プロボックスといえばトヨタの4ナンバーサイズの商用車。オリジナルの発表が2002年7月。そして2014年にフルモデルチェンジといえるほどの大改修が行われ、エクステリアでも前後の大幅なデザイン変更があったものの、進化をし続けるという表現がふさわしいのがプロボックスだ。そのためなんとその歴史は今年2022年で驚くことに満20年にもなる。
その間にプラットフォームの進化や、サクシードとのエクステリアの共通化、ハイブリッドの追加などなど様々な歴史を持つことになったが、商用車としての基本の扱いやすさはピカイチ。だからこそ、ここまで生き続け、そして他の追随を許さなかったのだと思う。全幅1690mm、全長4245mm、最小回転半径4.9mというコンパクトさも、未だ狭い路地の残る日本では有難いところだ。
そのデザインは、まさにものを運ぶ仕事のための車。四角い実用一点張りの車でありながらも、角を削ったようなちょっとした洒落具合が20年経過した現代でもあまり違和感とならない。
実用車であっても、その時代のトレンドに迎合しすぎたり、変にスポーティさを印象づけようとしたりすると、時代経過のなかで古さはどんどん強調されていってしまうもの。しかし、まず実用ありきで使いやすさを追求したところが、古さを感じさせない第一の理由になっている。逆に考えるならば、使いやすいならば、敢えて変える必要はない、その理論によってここまで多くのユーザーから愛されてきたのだ。
そしてこのプロボックス、昨年2021年12月に車種整理などが行われた。最もベーシックなDXというグレードがなくなり、GXグレードが新設。これによってグレードはG(ガソリン仕様 1.3L/1.5L)、GX(ハイブリッド仕様)、GL(ハイブリッド仕様)、F(ガソリン仕様 1.5L)、F(ハイブリッド仕様)の5つのバリエーションとなった。価格はガソリン仕様の最もベーシックなGで149.1万円(税込)、ハイブリッド仕様では179万円(税込)と魅力的。よりハイブリッドに力を入れたラインナップとなっている。
ところでこの新しいプロボックスのグレードを外観から見分ける方法をご存知だろうか。ポイントは2点。ホイールキャップ、ドアサッシのブラックアウトかドアハンドル等のブラックアウト化か、ということだ。
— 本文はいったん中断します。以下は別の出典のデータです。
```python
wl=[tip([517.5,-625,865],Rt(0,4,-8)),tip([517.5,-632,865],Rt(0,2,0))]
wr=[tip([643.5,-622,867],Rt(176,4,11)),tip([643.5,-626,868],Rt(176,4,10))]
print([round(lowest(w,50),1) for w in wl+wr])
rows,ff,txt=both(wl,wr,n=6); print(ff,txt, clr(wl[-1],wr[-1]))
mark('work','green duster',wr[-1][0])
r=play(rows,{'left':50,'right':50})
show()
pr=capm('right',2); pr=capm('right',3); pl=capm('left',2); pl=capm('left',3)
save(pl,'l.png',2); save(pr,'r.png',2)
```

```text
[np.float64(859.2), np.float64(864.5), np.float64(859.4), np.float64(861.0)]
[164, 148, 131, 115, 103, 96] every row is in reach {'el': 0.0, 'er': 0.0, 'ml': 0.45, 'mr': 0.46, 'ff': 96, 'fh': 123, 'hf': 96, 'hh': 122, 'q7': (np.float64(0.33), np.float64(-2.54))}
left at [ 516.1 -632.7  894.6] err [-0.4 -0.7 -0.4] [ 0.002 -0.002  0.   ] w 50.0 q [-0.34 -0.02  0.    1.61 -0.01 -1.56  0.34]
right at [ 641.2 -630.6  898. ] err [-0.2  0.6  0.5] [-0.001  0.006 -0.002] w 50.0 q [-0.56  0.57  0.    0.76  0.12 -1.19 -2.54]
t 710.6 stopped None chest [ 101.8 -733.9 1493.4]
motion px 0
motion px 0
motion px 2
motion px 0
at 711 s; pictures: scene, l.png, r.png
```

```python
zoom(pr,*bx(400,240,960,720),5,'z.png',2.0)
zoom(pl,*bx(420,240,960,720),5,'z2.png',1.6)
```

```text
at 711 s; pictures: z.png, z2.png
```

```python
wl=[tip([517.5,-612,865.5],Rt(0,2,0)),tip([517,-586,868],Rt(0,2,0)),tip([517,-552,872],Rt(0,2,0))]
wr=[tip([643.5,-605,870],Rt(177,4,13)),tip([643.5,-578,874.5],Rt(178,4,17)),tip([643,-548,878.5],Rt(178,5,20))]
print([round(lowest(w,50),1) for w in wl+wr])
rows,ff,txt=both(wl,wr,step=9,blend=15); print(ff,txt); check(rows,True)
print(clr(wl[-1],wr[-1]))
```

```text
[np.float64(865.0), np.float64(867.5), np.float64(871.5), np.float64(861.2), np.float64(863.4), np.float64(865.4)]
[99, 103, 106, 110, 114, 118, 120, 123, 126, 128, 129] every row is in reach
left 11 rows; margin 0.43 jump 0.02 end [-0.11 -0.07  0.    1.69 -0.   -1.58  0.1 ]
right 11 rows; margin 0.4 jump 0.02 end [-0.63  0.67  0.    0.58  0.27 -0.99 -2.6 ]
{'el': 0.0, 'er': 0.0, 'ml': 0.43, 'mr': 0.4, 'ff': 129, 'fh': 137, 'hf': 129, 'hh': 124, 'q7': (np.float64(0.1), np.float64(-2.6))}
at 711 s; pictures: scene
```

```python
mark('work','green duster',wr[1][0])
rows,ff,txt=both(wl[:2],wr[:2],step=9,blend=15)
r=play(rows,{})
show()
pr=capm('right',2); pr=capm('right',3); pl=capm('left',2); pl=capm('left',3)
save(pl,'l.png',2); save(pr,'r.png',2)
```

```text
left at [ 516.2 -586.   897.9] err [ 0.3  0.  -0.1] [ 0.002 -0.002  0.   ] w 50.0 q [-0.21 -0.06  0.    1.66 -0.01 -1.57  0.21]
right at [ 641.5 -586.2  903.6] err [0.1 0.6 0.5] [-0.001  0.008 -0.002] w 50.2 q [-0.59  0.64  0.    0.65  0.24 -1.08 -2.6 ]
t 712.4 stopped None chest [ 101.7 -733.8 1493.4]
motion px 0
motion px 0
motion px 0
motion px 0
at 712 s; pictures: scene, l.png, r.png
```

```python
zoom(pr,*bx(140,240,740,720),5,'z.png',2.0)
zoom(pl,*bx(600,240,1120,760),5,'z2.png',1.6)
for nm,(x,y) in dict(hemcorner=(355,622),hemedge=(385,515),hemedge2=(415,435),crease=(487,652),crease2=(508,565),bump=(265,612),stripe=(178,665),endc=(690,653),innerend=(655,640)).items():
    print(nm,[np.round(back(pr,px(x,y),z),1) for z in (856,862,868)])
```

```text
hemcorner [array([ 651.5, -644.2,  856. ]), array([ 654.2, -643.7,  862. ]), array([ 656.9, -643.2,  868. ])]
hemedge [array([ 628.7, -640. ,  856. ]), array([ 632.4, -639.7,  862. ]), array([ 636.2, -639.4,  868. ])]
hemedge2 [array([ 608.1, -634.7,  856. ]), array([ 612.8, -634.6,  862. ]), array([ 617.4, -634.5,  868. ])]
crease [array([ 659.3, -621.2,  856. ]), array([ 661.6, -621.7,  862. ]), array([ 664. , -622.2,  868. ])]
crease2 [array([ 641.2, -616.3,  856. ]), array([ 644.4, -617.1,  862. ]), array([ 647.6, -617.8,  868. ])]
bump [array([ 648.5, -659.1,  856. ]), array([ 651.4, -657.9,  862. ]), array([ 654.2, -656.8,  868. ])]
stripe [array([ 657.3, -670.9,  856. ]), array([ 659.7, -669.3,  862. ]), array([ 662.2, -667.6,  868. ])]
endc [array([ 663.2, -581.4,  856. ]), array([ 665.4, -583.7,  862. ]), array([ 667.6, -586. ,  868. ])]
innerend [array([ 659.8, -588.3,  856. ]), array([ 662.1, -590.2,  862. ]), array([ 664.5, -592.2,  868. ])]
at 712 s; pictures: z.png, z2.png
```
ホイールキャップを装備すれば最上級のF。このモデルと次のグレードのGLはサッシをブラックアウト化している。なので、ホイールキャップを付けずにサッシがブラックならば、GLということになる。そしてホイールキャップがなく、サッシをボディ同色とするのが、その下のGXとG。この2グレードは、ドアハンドル、サイドミラー、バックドアガーニッシュがブラックとなる。ただしGXはハイブリッドのみなので、ハイブリッドの表示がなければGだとわかる。
そして何より嬉しいのが、どのグレードもリヤシートを倒すと床面がフラットになること。それも最上級のFには座面などの厚いシートが採用され、座面を持ち上げるダブルフォールディング式を採用するので、後席の快適性までにも配慮されている。また、座面は外すこともでき荷室の最大長を稼ぐこともできる。さらにこのシートは、その他グレードにもメーカーオプションとなっているので、希望すれば最もベーシックなGでも、このシートを選ぶことができるのだ。
まだまだ、ユーザーに優しいプロボックスだが、不思議なのはこの車を超えるモデルが出てきていないこと。20年も経過してもプロボックスの価値は不動なのが、いいのか悪いのか、ちょっと考えてしまうのだ。